Ese era el día en el que una mezcla de cloruro de sodio y nitrato magnesiano, inyectado con infinita paciencia en cada globo ocular, cambiaria para siempre el curso de la ciencia. Las esterilizaciones masivas, las vivisecciones, los intentos frustrados por alterar el color de la piel con inyecciones subcutáneas y hasta la noche en que creyó haber enlazado por fin las venas de unos hermanos gemelos para crear siameses, horas antes de encontrarlos boqueando como pescados… todos sus fracasos serian olvidados si lograba cambiar el color de los ojos de ese chico. Mil veces había imaginado que sostenía al único gemelo rumano al que la tinta le había teñido el iris izquierdo (después de que una dosis excesiva le quemara el derecho), de pie en la tarima de cada congreso medico de Higiene Racial en los que había participado la ultima década, con los nervios ópticos paralizados por el exceso de químicos, en brazos de quien lo había pinchado una y mil veces hasta arrancarlo de la mediocridad. Lo había soñado con la cabeza afeitada para que la pelusa negra de sus orígenes fuera eclipsada por un futuro ario. Pero antes de entender que no era mas que un sueño, las imágenes de esa primera vida en la que todo era posible quedaron ensombrecidas por la certeza de que su victoria era la punta del iceberg de todas las transformaciones que vendrían 8hasta modelar genéticamente a los ciudadanos de una nación entera), aunque hasta ahora no hubiera mas que pieles laceradas, gangrenas y amputaciones. No en vano habían invertido millones en el. Por la pureza de la sangre y de los genes. Porque esa era la verdadera guerra: Pureza o mezcla.

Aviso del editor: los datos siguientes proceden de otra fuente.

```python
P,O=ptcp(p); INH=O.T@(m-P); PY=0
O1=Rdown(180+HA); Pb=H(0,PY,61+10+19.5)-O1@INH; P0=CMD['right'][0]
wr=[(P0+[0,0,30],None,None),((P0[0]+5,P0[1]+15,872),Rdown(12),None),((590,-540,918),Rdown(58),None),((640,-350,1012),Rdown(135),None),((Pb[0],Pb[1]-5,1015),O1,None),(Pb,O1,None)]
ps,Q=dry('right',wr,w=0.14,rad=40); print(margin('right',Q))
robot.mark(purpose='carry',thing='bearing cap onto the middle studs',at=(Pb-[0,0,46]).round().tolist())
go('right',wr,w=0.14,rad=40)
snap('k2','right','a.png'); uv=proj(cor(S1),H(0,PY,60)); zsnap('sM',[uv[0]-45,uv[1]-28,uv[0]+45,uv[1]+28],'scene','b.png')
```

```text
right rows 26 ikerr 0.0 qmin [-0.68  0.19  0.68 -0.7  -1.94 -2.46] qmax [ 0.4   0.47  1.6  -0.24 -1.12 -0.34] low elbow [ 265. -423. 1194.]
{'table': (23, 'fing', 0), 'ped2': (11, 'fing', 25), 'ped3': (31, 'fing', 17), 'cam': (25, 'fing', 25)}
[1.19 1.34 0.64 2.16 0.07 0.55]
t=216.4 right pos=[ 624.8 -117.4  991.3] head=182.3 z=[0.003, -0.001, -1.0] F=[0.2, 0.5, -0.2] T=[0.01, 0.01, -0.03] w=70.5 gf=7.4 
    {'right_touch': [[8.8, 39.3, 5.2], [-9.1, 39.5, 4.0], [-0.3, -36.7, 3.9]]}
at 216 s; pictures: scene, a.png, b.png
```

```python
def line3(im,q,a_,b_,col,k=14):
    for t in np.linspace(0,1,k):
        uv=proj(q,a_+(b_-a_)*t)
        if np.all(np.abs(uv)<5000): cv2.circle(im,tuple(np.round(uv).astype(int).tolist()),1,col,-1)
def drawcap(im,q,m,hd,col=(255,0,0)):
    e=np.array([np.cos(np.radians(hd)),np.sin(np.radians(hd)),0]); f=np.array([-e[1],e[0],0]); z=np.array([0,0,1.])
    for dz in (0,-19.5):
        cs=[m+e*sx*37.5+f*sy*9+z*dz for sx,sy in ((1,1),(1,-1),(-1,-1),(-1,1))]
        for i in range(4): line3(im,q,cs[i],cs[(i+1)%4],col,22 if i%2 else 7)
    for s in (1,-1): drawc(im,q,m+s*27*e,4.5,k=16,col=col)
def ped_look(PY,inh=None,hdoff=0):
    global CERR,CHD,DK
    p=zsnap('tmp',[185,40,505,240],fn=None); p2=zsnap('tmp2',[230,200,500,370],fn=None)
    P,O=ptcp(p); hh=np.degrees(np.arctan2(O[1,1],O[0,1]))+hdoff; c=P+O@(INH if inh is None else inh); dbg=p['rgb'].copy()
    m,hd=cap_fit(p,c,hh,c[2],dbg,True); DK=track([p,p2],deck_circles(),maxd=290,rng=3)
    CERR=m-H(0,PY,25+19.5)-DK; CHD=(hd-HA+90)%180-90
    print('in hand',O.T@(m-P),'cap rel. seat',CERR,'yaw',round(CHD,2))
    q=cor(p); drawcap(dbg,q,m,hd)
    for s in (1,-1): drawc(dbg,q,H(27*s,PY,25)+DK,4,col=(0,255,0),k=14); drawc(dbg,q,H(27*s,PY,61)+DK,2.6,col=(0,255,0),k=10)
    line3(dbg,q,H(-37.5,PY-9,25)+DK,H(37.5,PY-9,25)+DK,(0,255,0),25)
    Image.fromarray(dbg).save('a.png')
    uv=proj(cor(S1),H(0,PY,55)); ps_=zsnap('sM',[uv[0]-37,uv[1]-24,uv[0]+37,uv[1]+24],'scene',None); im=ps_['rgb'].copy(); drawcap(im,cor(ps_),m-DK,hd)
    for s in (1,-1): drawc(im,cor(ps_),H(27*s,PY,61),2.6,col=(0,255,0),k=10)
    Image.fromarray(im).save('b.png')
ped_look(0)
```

Se sentó en la cama con la excitación de un niño que se prepara para otro día en el parque de diversiones. Recién ahí el contorno de los pocos adornos de la habitación lo devolvieron a su raquítico presente. Su piel cada vez mas flácida y el derrumbe de la tonicidad de sus músculos eran los de un hombre viejo. Su existencia entera se había teñido de gris, días y noches de una rutina idéntica que repetía hasta la nausea, con la secreta esperanza de que algo pasara. Alguien iba a comunicarle que por fin habían desistido de encontrarlo. Le había dedicado la vida a liberar al mundo de las ratas y ahora-huidizo y cobarde, desterrado a los márgenes-empezaba a transformarse en una.

La vida no puede reducirse a esto, pensó.

Cuando recibió la alerta de que estaban tras sus huellas no lo dudo: congelo las muestras de bacteriología en organismos terminales sobre las que había trabajado los últimos meses, salió del laboratorio, paso por un banco para vaciar su cuenta y manejo hasta salir de la ciudad. Dinero no iba a faltarle nunca: a la inagotable fortuna familiar se le sumaban los aportes de su eterno mentor, el profesor Von Verschuer, director del Instituto de Antropología en Berlín. Siempre se había encargado de conseguir las subvenciones necesarias para su trabajo, a cambio de ser el primero en recibir los resultados de sus experimentos. No era el único que aportaba de manera anónima a su bienestar. Había muchos que seguían creyendo en el: lo apoyaban a la distancia, le escribían cartas en las que lo traban como un mesías.

En una estación de servicio compro provisiones y un mapa de la Argentina antes de llamar a su mujer. No le dijo hacia donde iba. Le explico que estaría lejos un tiempo, le pidió que se quedara en casa de un matrimonio amigo un par de semanas y corto sin darle tiempo de resistirse. Manejo diez horas antes de detenerse en un motel de ruta en las afueras de Chacharramendi. En realidad no había afuera ni adentro de ese pueblo: terminaba en la misma cuadra que empezaba. Se quedo en el cuarto hasta que oscureció. Aunque su español era fluido, saco el diccionario y el cuaderno en el que hacia diariamente su clase por correspondencia. Como todo sobreviviente, sabia que tenia que borrar ciertas huellas cuanto antes. Su mente, antes que la de un científico, era la de un soldado.»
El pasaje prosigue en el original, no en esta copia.